Foreword

 

Foreword by Research Associate Asia Matthews

 

Under the direction of Professor Dannelle Gutarra Cordero, the Archival Justice for the Enslaved Project was born to critically modify existing archival representations of enslaved figures in the Princeton University Rare Books and Special Collections manuscripts. I worked alongside two other Research Associates to create a database of historical documents about slavery that consciously shifted the narrative from slaveholder to the enslaved. The team identified two core problems within the archives: language and categorization. The archive contained dehumanizing language, imprecise subject headings, and sloppy descriptions. Not to mention, the collection is primarily accessed through search categories and terms that propagate the conceptualization of slavery as a “miscellaneous” research topic. As a group, we carefully crafted document descriptions that matched the sensitivity of slavery as not only a research topic, but as a traumatic condition of our ancestors, with reverberations that still haunt us today.

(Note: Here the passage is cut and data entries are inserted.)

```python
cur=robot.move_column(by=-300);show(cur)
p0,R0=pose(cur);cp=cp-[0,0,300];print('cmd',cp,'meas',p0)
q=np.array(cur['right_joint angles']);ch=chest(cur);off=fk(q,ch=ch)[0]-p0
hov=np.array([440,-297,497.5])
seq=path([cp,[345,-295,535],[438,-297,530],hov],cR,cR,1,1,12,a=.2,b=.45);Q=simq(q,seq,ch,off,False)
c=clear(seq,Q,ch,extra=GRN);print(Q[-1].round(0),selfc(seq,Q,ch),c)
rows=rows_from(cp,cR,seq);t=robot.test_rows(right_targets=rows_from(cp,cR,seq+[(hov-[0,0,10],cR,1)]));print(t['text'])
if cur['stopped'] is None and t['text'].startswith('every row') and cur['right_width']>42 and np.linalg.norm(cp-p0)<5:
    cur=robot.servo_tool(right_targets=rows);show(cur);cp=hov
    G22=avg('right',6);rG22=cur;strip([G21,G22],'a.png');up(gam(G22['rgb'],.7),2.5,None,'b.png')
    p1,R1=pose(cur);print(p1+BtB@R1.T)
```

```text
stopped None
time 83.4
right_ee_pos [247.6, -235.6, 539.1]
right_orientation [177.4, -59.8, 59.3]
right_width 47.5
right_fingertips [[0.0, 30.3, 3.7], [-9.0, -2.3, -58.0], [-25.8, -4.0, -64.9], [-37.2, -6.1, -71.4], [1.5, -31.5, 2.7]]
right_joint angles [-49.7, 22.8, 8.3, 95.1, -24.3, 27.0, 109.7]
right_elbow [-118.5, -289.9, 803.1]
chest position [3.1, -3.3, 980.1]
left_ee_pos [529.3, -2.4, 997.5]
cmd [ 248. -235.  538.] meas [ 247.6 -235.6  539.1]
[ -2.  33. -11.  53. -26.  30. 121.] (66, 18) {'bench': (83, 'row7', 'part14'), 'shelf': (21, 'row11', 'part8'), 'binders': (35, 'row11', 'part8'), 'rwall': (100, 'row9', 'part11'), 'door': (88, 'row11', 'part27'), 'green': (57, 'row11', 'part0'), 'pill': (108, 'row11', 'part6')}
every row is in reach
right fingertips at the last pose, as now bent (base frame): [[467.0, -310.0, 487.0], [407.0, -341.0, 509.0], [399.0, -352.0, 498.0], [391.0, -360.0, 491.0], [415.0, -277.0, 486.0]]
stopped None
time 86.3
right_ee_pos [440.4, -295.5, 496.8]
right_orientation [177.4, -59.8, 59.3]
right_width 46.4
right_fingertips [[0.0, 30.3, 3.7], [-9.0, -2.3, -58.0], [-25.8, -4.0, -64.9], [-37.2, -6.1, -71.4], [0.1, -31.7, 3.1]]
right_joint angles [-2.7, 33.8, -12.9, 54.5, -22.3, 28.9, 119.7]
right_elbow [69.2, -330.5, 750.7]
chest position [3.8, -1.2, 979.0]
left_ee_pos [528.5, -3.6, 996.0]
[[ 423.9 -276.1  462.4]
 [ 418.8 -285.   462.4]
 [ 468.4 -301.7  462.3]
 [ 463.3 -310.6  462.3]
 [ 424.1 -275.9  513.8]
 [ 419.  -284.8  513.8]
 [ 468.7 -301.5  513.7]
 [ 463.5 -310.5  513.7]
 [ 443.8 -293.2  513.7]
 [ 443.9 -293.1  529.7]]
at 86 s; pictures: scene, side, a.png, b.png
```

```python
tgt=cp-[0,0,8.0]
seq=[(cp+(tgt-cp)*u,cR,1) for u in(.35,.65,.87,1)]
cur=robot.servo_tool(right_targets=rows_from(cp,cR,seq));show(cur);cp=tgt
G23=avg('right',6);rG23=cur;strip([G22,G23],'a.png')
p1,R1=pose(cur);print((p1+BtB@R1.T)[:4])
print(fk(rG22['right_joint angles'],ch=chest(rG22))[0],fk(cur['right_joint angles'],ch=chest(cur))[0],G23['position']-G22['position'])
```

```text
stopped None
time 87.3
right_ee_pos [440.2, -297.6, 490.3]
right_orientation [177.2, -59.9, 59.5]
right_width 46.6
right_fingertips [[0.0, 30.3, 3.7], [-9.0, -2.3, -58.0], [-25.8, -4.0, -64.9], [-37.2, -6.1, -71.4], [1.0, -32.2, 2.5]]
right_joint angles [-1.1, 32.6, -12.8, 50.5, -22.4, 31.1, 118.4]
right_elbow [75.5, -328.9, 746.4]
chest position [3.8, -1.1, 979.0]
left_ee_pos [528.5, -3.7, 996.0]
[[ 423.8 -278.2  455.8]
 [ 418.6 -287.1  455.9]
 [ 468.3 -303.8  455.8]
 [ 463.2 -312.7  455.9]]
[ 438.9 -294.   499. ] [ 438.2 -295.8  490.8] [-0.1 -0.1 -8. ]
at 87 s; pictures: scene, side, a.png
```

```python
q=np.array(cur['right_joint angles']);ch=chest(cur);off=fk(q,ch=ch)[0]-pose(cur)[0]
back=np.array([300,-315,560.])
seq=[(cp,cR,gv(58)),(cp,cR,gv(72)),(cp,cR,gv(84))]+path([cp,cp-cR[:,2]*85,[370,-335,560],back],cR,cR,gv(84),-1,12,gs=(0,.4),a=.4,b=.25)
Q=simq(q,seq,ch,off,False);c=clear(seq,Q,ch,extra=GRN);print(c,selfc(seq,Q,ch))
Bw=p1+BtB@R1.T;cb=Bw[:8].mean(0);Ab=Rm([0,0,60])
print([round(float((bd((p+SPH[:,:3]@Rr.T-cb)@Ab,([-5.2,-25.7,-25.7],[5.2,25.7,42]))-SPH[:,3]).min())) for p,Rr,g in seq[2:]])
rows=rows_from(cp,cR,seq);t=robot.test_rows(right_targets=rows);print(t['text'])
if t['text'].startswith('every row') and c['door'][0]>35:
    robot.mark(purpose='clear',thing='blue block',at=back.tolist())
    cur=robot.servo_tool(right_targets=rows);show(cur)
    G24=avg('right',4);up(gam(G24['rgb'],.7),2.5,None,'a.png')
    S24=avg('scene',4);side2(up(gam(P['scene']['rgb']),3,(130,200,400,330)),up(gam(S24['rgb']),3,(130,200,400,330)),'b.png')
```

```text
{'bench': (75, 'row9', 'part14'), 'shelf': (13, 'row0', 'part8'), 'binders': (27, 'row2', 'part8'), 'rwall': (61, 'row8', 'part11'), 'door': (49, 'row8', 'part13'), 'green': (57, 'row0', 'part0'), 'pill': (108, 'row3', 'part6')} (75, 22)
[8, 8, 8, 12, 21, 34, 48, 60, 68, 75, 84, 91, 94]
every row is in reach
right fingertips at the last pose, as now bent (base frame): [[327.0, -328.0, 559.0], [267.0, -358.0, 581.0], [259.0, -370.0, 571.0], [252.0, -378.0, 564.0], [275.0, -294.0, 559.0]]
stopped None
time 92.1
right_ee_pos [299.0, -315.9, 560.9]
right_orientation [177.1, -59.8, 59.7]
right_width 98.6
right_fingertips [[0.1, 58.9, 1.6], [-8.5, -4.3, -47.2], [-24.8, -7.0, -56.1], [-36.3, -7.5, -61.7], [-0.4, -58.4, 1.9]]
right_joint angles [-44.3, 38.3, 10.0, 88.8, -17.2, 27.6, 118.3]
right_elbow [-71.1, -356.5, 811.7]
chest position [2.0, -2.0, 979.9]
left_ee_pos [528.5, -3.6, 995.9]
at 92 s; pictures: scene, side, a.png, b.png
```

By emphasizing the importance of language, we were able to propose a meaningful critique of the “objective historical voice.” This objective historical voice desensitizes researchers to Black trauma and invisibilizes enslaved subjects in the recounting of their own memory. Our interventions in the documentation of Black historical memory are crucial for reimagining what accessibility necessarily means and for constructing historical spaces that nurture Black figures and researchers.

At the time I was involved with the project, I was oblivious to how my work was a crucial contribution to the legacy of Black historiographers, who also detested the dominance of colonizing voices within Black historical memory. My senior independent research on Arturo Alfonso Schomburg and his bibliophilism in the 1920’s was undeniably shaped by this project. The key question of this intersection between my work and my research is how can we use Schomburg’s legacy to theorize about contemporary Black historical memory and juxtapose the past with the present?

Arturo Schomburg was a New York resident who migrated from Puerto Rico in 1891 during a period of liberation movements across the Caribbean. He settled in the city as an active member of Antillean liberation groups and promoted Pan-Africanist ideals that emphasized Black unity across the Black Atlantic. In my research, I depicted his mission as the creation of Black institutions that functioned to accurately represent Black contributions to human culture across space and time. He believed firmly that Black oppression would continue around the world if Black people did not centralize their history and become agents within their own historical memory. To achieve this mission, he dedicated his life to accumulating any Black artifacts, manuscripts, books, and documents that he could find globally. Not only did he assert that Black people tell Black history best, but that Black advancement and Black historiographical institution-building were intrinsically linked. He noticed early on that history-telling lacked the scope of how Black people contributed to societies and lacked the depth of our memory which humanizes us.

The impact of his personal collection was the deconstruction of a historiographical tradition that misrepresents the lives of formerly enslaved persons and their ancestors. Today, the largest collection of Black artifacts was adopted from his collection by the New York Public Library and is called the Schomburg Center in his honor. Unfortunately, the dangerous cycle of Black invisibilization and exclusion within academic archives continues due to White occupation of Black historical spaces. And as Schomburg believed, this cycle continues to be detrimental to Black social, political, and economic advancement.

The fundamental link between Schomburg and the Archival Justice for the Enslaved Project is the ongoing critique of “historical objectivity”. This concept has been employed as coded language that symbolizes the writing of history within colonizing frameworks. The critique of this ideology means incorporating new perspectives and intentional language, upholding a commitment to honoring the sensitivity and trauma associated with the study of slavery, reversing how Black actors have been excluded from historical narratives, and reimagining how we can utilize historical memory as a site of resistance and liberation.

Schomburg advocated for changing who documents Black history, and the juxtaposition of his ideology with our work demonstrates the ways in which White control of the archives still persists. It is essential that we consider Schomburg within contemporary historiographical frameworks given that he is often overlooked in both Latin American studies and African American studies, despite his colorful legacy and substantial contributions to both disciplines.

It was indescribably meaningful to work alongside two Black women peers in Princeton’s African American Studies Department, and a professor who is exceptional at engineering spaces with an overwhelming amount of validation. We collaboratively intercepted the aforementioned cycle, and I am proud that our work was a realization of Schomburg's dream and a tribute to our silenced ancestors. My hope is that people in our field can engage more holistically with the study of slavery, as we continue to carve out spaces that prioritize Black narratives.